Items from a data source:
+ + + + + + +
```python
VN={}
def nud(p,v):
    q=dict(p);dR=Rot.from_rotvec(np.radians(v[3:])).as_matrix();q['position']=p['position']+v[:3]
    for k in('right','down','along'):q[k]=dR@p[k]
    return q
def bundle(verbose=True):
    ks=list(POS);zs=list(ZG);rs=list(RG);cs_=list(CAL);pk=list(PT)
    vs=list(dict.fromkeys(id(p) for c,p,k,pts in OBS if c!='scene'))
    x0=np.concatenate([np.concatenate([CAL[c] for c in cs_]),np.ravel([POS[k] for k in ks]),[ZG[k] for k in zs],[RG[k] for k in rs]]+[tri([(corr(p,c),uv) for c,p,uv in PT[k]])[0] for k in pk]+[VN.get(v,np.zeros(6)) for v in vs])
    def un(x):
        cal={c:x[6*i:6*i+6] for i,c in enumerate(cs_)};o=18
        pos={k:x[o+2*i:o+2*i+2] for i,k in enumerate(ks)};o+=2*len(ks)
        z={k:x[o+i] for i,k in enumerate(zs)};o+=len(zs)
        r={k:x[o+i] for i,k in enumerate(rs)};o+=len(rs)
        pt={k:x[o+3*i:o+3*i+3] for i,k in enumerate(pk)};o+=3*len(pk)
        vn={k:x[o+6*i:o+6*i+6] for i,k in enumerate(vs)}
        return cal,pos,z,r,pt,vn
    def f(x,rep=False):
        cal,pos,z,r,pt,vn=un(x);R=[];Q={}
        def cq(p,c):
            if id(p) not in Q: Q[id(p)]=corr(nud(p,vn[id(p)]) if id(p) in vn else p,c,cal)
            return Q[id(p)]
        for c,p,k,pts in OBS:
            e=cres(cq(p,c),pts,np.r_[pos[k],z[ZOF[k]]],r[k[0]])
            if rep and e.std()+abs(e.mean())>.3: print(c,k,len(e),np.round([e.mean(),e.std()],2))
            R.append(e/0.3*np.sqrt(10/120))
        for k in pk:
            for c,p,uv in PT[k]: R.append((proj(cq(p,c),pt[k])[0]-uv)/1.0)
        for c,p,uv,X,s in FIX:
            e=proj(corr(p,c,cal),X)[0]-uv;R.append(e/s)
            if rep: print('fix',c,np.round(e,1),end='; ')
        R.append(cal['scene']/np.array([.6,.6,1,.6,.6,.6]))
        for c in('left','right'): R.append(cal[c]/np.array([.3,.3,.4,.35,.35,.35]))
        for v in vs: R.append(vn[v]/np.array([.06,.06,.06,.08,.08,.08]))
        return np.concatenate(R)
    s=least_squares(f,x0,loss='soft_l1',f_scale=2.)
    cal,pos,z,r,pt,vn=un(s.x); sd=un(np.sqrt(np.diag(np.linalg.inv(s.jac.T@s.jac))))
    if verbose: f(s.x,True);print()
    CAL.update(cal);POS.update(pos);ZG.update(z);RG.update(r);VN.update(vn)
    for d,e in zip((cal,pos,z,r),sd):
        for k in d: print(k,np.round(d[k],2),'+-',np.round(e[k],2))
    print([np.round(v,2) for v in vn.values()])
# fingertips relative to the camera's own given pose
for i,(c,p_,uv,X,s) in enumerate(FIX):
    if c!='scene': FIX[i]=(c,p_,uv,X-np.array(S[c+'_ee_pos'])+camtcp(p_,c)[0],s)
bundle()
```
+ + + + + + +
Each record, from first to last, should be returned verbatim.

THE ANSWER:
```python
VN={}
def nud(p,v):
    q=dict(p);dR=Rot.from_rotvec(np.radians(v[3:])).as_matrix();q['position']=p['position']+v[:3]
    for k in('right','down','along'):q[k]=dR@p[k]
    return q
def bundle(verbose=True):
    ks=list(POS);zs=list(ZG);rs=list(RG);cs_=list(CAL);pk=list(PT)
    vs=list(dict.fromkeys(id(p) for c,p,k,pts in OBS if c!='scene'))
    x0=np.concatenate([np.concatenate([CAL[c] for c in cs_]),np.ravel([POS[k] for k in ks]),[ZG[k] for k in zs],[RG[k] for k in rs]]+[tri([(corr(p,c),uv) for c,p,uv in PT[k]])[0] for k in pk]+[VN.get(v,np.zeros(6)) for v in vs])
    def un(x):
        cal={c:x[6*i:6*i+6] for i,c in enumerate(cs_)};o=18
        pos={k:x[o+2*i:o+2*i+2] for i,k in enumerate(ks)};o+=2*len(ks)
        z={k:x[o+i] for i,k in enumerate(zs)};o+=len(zs)
        r={k:x[o+i] for i,k in enumerate(rs)};o+=len(rs)
        pt={k:x[o+3*i:o+3*i+3] for i,k in enumerate(pk)};o+=3*len(pk)
        vn={k:x[o+6*i:o+6*i+6] for i,k in enumerate(vs)}
        return cal,pos,z,r,pt,vn
    def f(x,rep=False):
        cal,pos,z,r,pt,vn=un(x);R=[];Q={}
        def cq(p,c):
            if id(p) not in Q: Q[id(p)]=corr(nud(p,vn[id(p)]) if id(p) in vn else p,c,cal)
            return Q[id(p)]
        for c,p,k,pts in OBS:
            e=cres(cq(p,c),pts,np.r_[pos[k],z[ZOF[k]]],r[k[0]])
            if rep and e.std()+abs(e.mean())>.3: print(c,k,len(e),np.round([e.mean(),e.std()],2))
            R.append(e/0.3*np.sqrt(10/120))
        for k in pk:
            for c,p,uv in PT[k]: R.append((proj(cq(p,c),pt[k])[0]-uv)/1.0)
        for c,p,uv,X,s in FIX:
            e=proj(corr(p,c,cal),X)[0]-uv;R.append(e/s)
            if rep: print('fix',c,np.round(e,1),end='; ')
        R.append(cal['scene']/np.array([.6,.6,1,.6,.6,.6]))
        for c in('left','right'): R.append(cal[c]/np.array([.3,.3,.4,.35,.35,.35]))
        for v in vs: R.append(vn[v]/np.array([.06,.06,.06,.08,.08,.08]))
        return np.concatenate(R)
    s=least_squares(f,x0,loss='soft_l1',f_scale=2.)
    cal,pos,z,r,pt,vn=un(s.x); sd=un(np.sqrt(np.diag(np.linalg.inv(s.jac.T@s.jac))))
    if verbose: f(s.x,True);print()
    CAL.update(cal);POS.update(pos);ZG.update(z);RG.update(r);VN.update(vn)
    for d,e in zip((cal,pos,z,r),sd):
        for k in d: print(k,np.round(d[k],2),'+-',np.round(e[k],2))
    print([np.round(v,2) for v in vn.values()])
# fingertips relative to the camera's own given pose
for i,(c,p_,uv,X,s) in enumerate(FIX):
    if c!='scene': FIX[i]=(c,p_,uv,X-np.array(S[c+'_ee_pos'])+camtcp(p_,c)[0],s)
bundle()
```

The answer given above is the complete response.